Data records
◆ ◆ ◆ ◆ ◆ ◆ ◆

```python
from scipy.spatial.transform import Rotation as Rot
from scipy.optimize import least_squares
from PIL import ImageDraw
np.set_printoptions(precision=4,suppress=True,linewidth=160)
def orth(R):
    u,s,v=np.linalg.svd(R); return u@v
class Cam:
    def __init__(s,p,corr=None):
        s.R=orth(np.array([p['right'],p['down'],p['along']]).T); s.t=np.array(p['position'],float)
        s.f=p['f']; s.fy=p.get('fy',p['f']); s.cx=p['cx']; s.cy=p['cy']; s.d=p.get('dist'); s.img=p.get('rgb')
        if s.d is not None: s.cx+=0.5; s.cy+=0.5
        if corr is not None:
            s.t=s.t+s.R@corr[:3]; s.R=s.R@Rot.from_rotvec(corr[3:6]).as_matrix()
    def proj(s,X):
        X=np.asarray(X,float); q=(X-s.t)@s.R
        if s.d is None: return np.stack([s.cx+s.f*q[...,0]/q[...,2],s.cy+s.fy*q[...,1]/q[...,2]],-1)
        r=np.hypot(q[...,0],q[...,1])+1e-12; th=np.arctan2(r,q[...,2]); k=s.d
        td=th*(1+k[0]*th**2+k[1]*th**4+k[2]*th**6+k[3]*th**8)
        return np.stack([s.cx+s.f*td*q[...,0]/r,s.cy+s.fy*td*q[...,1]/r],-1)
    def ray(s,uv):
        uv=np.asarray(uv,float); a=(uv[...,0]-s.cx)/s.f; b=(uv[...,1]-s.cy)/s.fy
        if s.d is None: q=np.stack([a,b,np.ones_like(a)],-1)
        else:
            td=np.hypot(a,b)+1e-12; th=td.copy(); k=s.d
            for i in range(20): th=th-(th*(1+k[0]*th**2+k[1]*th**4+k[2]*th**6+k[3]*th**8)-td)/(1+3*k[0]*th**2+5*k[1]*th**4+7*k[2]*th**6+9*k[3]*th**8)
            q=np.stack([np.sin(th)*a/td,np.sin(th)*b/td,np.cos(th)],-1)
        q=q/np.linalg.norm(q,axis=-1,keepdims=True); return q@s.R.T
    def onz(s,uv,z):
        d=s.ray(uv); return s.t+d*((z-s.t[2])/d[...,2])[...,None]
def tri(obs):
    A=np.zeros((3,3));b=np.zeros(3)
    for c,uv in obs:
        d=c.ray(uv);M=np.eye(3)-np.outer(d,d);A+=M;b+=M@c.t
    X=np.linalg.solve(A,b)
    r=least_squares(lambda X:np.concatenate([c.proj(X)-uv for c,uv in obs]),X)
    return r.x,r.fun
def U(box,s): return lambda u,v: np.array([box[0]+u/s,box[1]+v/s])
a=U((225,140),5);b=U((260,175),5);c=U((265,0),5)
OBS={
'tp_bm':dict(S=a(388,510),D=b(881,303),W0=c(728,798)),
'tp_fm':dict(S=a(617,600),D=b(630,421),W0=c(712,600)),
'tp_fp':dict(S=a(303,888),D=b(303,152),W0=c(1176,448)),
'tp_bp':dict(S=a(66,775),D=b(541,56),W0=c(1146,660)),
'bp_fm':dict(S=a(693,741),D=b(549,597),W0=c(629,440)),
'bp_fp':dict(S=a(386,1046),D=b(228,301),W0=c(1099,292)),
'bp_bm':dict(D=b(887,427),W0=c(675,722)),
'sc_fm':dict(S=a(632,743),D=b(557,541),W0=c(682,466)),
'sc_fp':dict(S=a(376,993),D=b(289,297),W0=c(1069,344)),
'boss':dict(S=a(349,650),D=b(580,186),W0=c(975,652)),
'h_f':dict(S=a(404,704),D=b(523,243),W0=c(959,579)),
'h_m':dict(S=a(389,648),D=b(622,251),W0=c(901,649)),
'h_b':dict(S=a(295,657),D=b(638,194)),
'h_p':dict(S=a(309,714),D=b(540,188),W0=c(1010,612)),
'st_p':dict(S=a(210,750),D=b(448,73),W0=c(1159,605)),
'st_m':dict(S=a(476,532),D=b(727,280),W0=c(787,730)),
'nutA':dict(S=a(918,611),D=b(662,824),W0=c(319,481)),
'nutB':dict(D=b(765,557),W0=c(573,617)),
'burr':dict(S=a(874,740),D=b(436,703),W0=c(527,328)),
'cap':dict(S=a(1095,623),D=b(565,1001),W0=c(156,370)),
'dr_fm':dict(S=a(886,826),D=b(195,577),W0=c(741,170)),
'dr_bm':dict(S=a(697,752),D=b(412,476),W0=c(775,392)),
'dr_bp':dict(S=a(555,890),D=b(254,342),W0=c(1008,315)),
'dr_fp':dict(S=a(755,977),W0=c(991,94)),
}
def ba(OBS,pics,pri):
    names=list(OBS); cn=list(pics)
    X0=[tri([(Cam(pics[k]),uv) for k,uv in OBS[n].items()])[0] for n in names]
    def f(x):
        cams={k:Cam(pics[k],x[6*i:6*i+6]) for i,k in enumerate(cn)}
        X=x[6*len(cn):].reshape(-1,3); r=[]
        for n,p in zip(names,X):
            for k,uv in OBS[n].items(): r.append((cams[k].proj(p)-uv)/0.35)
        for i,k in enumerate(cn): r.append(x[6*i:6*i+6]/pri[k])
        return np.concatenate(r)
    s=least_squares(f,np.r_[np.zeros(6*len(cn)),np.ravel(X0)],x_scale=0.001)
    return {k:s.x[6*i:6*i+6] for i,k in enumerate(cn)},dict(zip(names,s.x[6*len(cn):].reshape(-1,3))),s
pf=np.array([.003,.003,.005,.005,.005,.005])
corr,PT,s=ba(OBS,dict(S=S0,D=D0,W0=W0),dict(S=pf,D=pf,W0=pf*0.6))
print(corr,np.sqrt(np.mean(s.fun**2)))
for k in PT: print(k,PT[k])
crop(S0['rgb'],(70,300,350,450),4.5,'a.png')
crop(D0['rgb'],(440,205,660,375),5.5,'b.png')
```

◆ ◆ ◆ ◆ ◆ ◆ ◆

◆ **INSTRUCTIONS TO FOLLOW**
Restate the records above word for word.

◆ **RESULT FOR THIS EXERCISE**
```python
from scipy.spatial.transform import Rotation as Rot
from scipy.optimize import least_squares
from PIL import ImageDraw
np.set_printoptions(precision=4,suppress=True,linewidth=160)
def orth(R):
    u,s,v=np.linalg.svd(R); return u@v
class Cam:
    def __init__(s,p,corr=None):
        s.R=orth(np.array([p['right'],p['down'],p['along']]).T); s.t=np.array(p['position'],float)
        s.f=p['f']; s.fy=p.get('fy',p['f']); s.cx=p['cx']; s.cy=p['cy']; s.d=p.get('dist'); s.img=p.get('rgb')
        if s.d is not None: s.cx+=0.5; s.cy+=0.5
        if corr is not None:
            s.t=s.t+s.R@corr[:3]; s.R=s.R@Rot.from_rotvec(corr[3:6]).as_matrix()
    def proj(s,X):
        X=np.asarray(X,float); q=(X-s.t)@s.R
        if s.d is None: return np.stack([s.cx+s.f*q[...,0]/q[...,2],s.cy+s.fy*q[...,1]/q[...,2]],-1)
        r=np.hypot(q[...,0],q[...,1])+1e-12; th=np.arctan2(r,q[...,2]); k=s.d
        td=th*(1+k[0]*th**2+k[1]*th**4+k[2]*th**6+k[3]*th**8)
        return np.stack([s.cx+s.f*td*q[...,0]/r,s.cy+s.fy*td*q[...,1]/r],-1)
    def ray(s,uv):
        uv=np.asarray(uv,float); a=(uv[...,0]-s.cx)/s.f; b=(uv[...,1]-s.cy)/s.fy
        if s.d is None: q=np.stack([a,b,np.ones_like(a)],-1)
        else:
            td=np.hypot(a,b)+1e-12; th=td.copy(); k=s.d
            for i in range(20): th=th-(th*(1+k[0]*th**2+k[1]*th**4+k[2]*th**6+k[3]*th**8)-td)/(1+3*k[0]*th**2+5*k[1]*th**4+7*k[2]*th**6+9*k[3]*th**8)
            q=np.stack([np.sin(th)*a/td,np.sin(th)*b/td,np.cos(th)],-1)
        q=q/np.linalg.norm(q,axis=-1,keepdims=True); return q@s.R.T
    def onz(s,uv,z):
        d=s.ray(uv); return s.t+d*((z-s.t[2])/d[...,2])[...,None]
def tri(obs):
    A=np.zeros((3,3));b=np.zeros(3)
    for c,uv in obs:
        d=c.ray(uv);M=np.eye(3)-np.outer(d,d);A+=M;b+=M@c.t
    X=np.linalg.solve(A,b)
    r=least_squares(lambda X:np.concatenate([c.proj(X)-uv for c,uv in obs]),X)
    return r.x,r.fun
def U(box,s): return lambda u,v: np.array([box[0]+u/s,box[1]+v/s])
a=U((225,140),5);b=U((260,175),5);c=U((265,0),5)
OBS={
'tp_bm':dict(S=a(388,510),D=b(881,303),W0=c(728,798)),
'tp_fm':dict(S=a(617,600),D=b(630,421),W0=c(712,600)),
'tp_fp':dict(S=a(303,888),D=b(303,152),W0=c(1176,448)),
'tp_bp':dict(S=a(66,775),D=b(541,56),W0=c(1146,660)),
'bp_fm':dict(S=a(693,741),D=b(549,597),W0=c(629,440)),
'bp_fp':dict(S=a(386,1046),D=b(228,301),W0=c(1099,292)),
'bp_bm':dict(D=b(887,427),W0=c(675,722)),
'sc_fm':dict(S=a(632,743),D=b(557,541),W0=c(682,466)),
'sc_fp':dict(S=a(376,993),D=b(289,297),W0=c(1069,344)),
'boss':dict(S=a(349,650),D=b(580,186),W0=c(975,652)),
'h_f':dict(S=a(404,704),D=b(523,243),W0=c(959,579)),
'h_m':dict(S=a(389,648),D=b(622,251),W0=c(901,649)),
'h_b':dict(S=a(295,657),D=b(638,194)),
'h_p':dict(S=a(309,714),D=b(540,188),W0=c(1010,612)),
'st_p':dict(S=a(210,750),D=b(448,73),W0=c(1159,605)),
'st_m':dict(S=a(476,532),D=b(727,280),W0=c(787,730)),
'nutA':dict(S=a(918,611),D=b(662,824),W0=c(319,481)),
'nutB':dict(D=b(765,557),W0=c(573,617)),
'burr':dict(S=a(874,740),D=b(436,703),W0=c(527,328)),
'cap':dict(S=a(1095,623),D=b(565,1001),W0=c(156,370)),
'dr_fm':dict(S=a(886,826),D=b(195,577),W0=c(741,170)),
'dr_bm':dict(S=a(697,752),D=b(412,476),W0=c(775,392)),
'dr_bp':dict(S=a(555,890),D=b(254,342),W0=c(1008,315)),
'dr_fp':dict(S=a(755,977),W0=c(991,94)),
}
def ba(OBS,pics,pri):
    names=list(OBS); cn=list(pics)
    X0=[tri([(Cam(pics[k]),uv) for k,uv in OBS[n].items()])[0] for n in names]
    def f(x):
        cams={k:Cam(pics[k],x[6*i:6*i+6]) for i,k in enumerate(cn)}
        X=x[6*len(cn):].reshape(-1,3); r=[]
        for n,p in zip(names,X):
            for k,uv in OBS[n].items(): r.append((cams[k].proj(p)-uv)/0.35)
        for i,k in enumerate(cn): r.append(x[6*i:6*i+6]/pri[k])
        return np.concatenate(r)
    s=least_squares(f,np.r_[np.zeros(6*len(cn)),np.ravel(X0)],x_scale=0.001)
    return {k:s.x[6*i:6*i+6] for i,k in enumerate(cn)},dict(zip(names,s.x[6*len(cn):].reshape(-1,3))),s
pf=np.array([.003,.003,.005,.005,.005,.005])
corr,PT,s=ba(OBS,dict(S=S0,D=D0,W0=W0),dict(S=pf,D=pf,W0=pf*0.6))
print(corr,np.sqrt(np.mean(s.fun**2)))
for k in PT: print(k,PT[k])
crop(S0['rgb'],(70,300,350,450),4.5,'a.png')
crop(D0['rgb'],(440,205,660,375),5.5,'b.png')
```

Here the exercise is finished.